BUSHMASTER, o vilão dessa nova temporada de LUKE CAGE, interpretado majestosamente por Mustafa Shakir é disparado um dos pontos mais altos da série.

O antagonista é muito bem construído e com uma motivação bastante convincente. Diferente do que demonstro do problema da romantização de vilões da Marvel na Crítica de VINGADORES: GUERRA INFINITA, aqui vemos um personagem que constrói motivo de maneira crível e com uma atuação espetacular. Visceral, mas que é mal aproveitado ao final da temporada.

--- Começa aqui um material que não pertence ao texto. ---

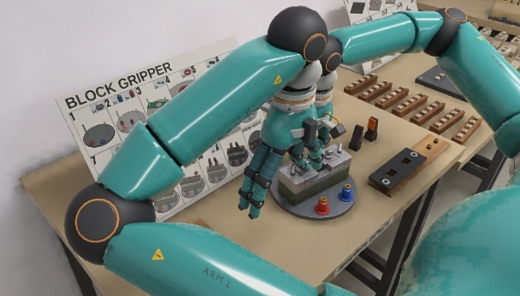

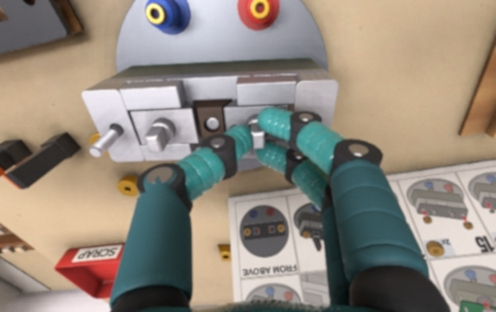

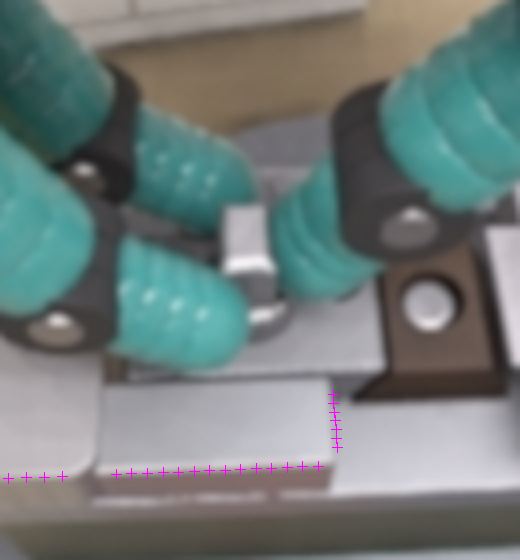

BUSHMASTER também é um bom exemplo do problema com a trilha sonora, porque mesmo Shakir sendo um ótimo ator, suas aparições são atrapalhadas pelas músicas escolhidas para as cenas. Em cenas onde se espera impacto, o peso de metais, cordas e tímpanos de uma orquestra, o que aguarda pelo espectador é a malemolência do reggae. É como se não bastasse, a quem assiste, saber que o vilão é jamaicano. É preciso enfatizar a todo o tempo pela escolha da soundtrack – como se os diretores da série tivessem medo de que o público fosse esquecer a origem do vilão, mesmo isso sendo lembrado a cada cinco minutos nos diálogos.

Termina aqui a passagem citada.